Wreckage of Missing AirAsia Airbus A 320 Flight # QZ 8501 Jet Found by Searchers in the Java Sea

Wreckage and several bodies from the missing AirAsia Airbus A 320 jet were last night found by searchers in the Java Sea - but there were no reports of survivors.

"God blessed us today," National Search and Rescue Agency chief Bambang Soelistyo told a press conference.

"At 12.50 the Air Force Hercules found an object described as a shadow at the bottom of the sea in the form of a Aircraft," he said.

But hopes of finding survivors were dashed.

At least three bodies had been recovered from the ocean last night, and others were seen near floating debris, some of which resembled an Aircraft door and emergency slide.

The bodies had been taken to an Indonesian navy ship, the Associated Press reported.

Air Force Hercules C130 co-Pilot Lieutenant Tri Wibowo, who flew on a search mission over the area, told kompass.com he saw dozens of floating bodies as well as passenger luggage and Aircraft debris.



"We thought that the passengers were still alive and waved at us for help. But when we approached closer [we saw] they were already dead," he said.

Some 21 divers had been sent to retrieve debris and bodies from the water.

AirAsia founder and group chief executive Tony Fernandes tweeted shortly after the news broke: "My heart is filled with sadness for all the families involved in QZ8501. On behalf of AirAsia my condolences."

Indonesia's civil aviation chief confirmed the debris found in the search area was from missing Flight QZ8501, which disappeared on Sunday in a storm over the Java Sea with 162 people on board.  "For the time being it can be confirmed that it's the AirAsia Aircraft and the transport minister will depart soon to Pangkalan Bun," Djoko Murjatmodjo said.

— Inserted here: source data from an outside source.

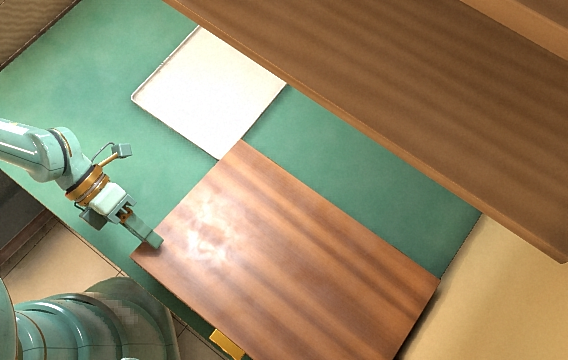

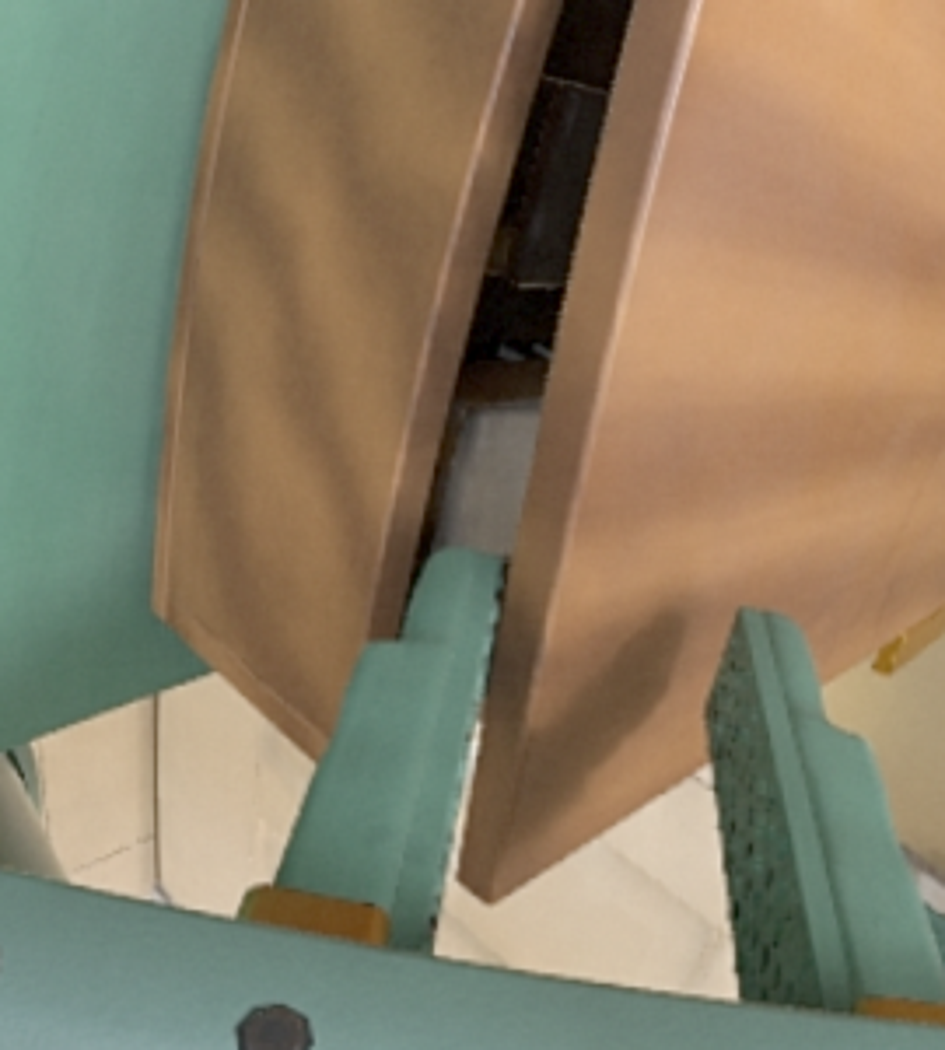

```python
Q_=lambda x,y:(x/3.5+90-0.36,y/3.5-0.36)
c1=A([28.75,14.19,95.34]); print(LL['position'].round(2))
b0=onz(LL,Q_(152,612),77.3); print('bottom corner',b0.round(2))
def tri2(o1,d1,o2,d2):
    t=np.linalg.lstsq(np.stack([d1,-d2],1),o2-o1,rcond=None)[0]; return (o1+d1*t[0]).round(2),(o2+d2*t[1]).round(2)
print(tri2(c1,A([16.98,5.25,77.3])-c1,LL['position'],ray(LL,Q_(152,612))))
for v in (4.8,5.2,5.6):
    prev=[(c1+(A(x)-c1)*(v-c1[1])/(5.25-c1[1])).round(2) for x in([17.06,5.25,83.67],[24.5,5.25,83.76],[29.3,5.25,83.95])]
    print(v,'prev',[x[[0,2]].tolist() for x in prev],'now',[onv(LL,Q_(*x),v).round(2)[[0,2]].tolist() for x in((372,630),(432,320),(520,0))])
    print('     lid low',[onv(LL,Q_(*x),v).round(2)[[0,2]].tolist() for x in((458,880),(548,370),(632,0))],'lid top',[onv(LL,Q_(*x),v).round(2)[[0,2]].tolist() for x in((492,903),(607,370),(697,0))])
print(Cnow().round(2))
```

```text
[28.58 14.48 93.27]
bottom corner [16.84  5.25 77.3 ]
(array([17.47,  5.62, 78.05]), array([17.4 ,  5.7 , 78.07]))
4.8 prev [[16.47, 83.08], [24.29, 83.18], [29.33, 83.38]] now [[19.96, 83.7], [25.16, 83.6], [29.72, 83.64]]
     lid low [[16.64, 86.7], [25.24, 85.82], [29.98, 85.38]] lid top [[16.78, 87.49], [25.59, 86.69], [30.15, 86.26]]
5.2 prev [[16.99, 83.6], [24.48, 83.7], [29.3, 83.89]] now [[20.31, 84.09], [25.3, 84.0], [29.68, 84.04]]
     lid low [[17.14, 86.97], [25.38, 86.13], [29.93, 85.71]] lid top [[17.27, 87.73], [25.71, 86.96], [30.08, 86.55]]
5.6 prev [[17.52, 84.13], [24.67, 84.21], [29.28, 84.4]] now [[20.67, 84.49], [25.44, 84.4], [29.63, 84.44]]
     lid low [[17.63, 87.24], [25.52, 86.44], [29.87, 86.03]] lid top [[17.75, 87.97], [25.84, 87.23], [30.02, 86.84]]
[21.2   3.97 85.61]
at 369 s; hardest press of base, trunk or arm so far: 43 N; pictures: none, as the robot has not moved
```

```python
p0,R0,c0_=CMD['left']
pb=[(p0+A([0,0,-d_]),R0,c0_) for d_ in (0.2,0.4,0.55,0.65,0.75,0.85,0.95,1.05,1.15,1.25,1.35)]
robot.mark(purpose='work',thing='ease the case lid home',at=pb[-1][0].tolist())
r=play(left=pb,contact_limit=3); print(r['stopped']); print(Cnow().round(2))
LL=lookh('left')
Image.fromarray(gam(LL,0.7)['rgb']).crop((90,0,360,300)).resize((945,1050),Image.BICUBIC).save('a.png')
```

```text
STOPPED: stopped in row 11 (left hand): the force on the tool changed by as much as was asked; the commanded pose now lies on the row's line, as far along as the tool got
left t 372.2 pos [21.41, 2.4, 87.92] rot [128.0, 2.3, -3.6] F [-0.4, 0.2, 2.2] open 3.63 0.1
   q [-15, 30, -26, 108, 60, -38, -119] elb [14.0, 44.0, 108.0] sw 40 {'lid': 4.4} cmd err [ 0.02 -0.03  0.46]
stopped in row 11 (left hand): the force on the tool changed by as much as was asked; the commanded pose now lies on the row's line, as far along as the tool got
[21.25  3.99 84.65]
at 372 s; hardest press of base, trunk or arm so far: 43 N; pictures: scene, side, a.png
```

Reports from Crews suggested as many as 10 items may have been located, including what might be a life raft, life jackets and long orange tubes.  "Based on the observation by search and rescue personnel, significant things have been found such as a passenger door and cargo door. It's in the sea, 160km southwest of Pangkalan Bun," Mr Djoko said.

Pangkalan Bun is in central Kalimantan on the island of Borneo.  Indonesian officials coming off a helicopter in Pangkalan Bun said they spotted several bodies floating in the water.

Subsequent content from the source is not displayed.